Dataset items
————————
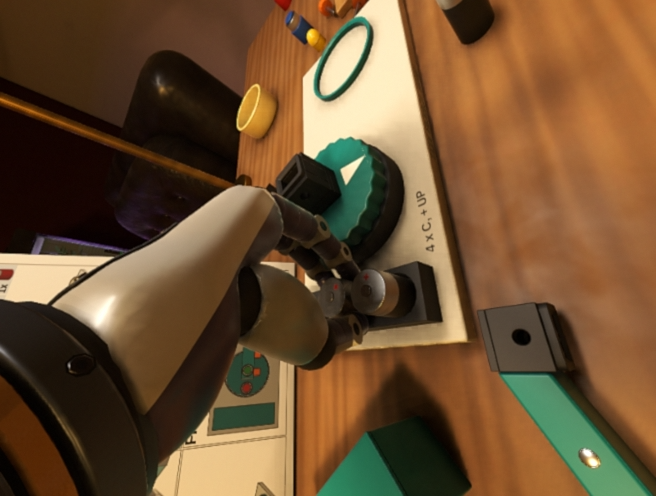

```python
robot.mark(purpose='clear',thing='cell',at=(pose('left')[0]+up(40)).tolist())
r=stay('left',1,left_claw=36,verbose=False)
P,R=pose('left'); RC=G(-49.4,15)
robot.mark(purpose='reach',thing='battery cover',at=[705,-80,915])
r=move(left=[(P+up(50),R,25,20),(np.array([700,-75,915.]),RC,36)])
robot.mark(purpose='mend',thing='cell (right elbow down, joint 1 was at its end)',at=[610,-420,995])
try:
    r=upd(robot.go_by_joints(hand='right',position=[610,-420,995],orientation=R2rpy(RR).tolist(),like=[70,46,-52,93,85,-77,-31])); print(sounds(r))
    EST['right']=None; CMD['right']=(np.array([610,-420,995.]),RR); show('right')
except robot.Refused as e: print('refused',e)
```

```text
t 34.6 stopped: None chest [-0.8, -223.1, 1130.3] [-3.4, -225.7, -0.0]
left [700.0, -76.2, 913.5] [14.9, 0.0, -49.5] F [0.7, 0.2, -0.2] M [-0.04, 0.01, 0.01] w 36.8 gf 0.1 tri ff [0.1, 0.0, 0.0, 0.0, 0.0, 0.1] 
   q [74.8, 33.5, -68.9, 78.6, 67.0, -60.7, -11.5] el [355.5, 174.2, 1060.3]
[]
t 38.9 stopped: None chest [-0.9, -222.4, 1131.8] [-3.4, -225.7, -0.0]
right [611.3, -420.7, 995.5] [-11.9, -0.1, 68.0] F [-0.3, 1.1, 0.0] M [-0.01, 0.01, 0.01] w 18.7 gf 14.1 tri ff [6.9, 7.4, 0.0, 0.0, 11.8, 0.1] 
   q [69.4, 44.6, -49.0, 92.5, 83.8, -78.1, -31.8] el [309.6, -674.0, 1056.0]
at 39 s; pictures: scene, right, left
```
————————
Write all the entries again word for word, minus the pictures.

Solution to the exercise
```python
robot.mark(purpose='clear',thing='cell',at=(pose('left')[0]+up(40)).tolist())
r=stay('left',1,left_claw=36,verbose=False)
P,R=pose('left'); RC=G(-49.4,15)
robot.mark(purpose='reach',thing='battery cover',at=[705,-80,915])
r=move(left=[(P+up(50),R,25,20),(np.array([700,-75,915.]),RC,36)])
robot.mark(purpose='mend',thing='cell (right elbow down, joint 1 was at its end)',at=[610,-420,995])
try:
    r=upd(robot.go_by_joints(hand='right',position=[610,-420,995],orientation=R2rpy(RR).tolist(),like=[70,46,-52,93,85,-77,-31])); print(sounds(r))
    EST['right']=None; CMD['right']=(np.array([610,-420,995.]),RR); show('right')
except robot.Refused as e: print('refused',e)
```

```text
t 34.6 stopped: None chest [-0.8, -223.1, 1130.3] [-3.4, -225.7, -0.0]
left [700.0, -76.2, 913.5] [14.9, 0.0, -49.5] F [0.7, 0.2, -0.2] M [-0.04, 0.01, 0.01] w 36.8 gf 0.1 tri ff [0.1, 0.0, 0.0, 0.0, 0.0, 0.1] 
   q [74.8, 33.5, -68.9, 78.6, 67.0, -60.7, -11.5] el [355.5, 174.2, 1060.3]
[]
t 38.9 stopped: None chest [-0.9, -222.4, 1131.8] [-3.4, -225.7, -0.0]
right [611.3, -420.7, 995.5] [-11.9, -0.1, 68.0] F [-0.3, 1.1, 0.0] M [-0.01, 0.01, 0.01] w 18.7 gf 14.1 tri ff [6.9, 7.4, 0.0, 0.0, 11.8, 0.1] 
   q [69.4, 44.6, -49.0, 92.5, 83.8, -78.1, -31.8] el [309.6, -674.0, 1056.0]
at 39 s; pictures: scene, right, left
```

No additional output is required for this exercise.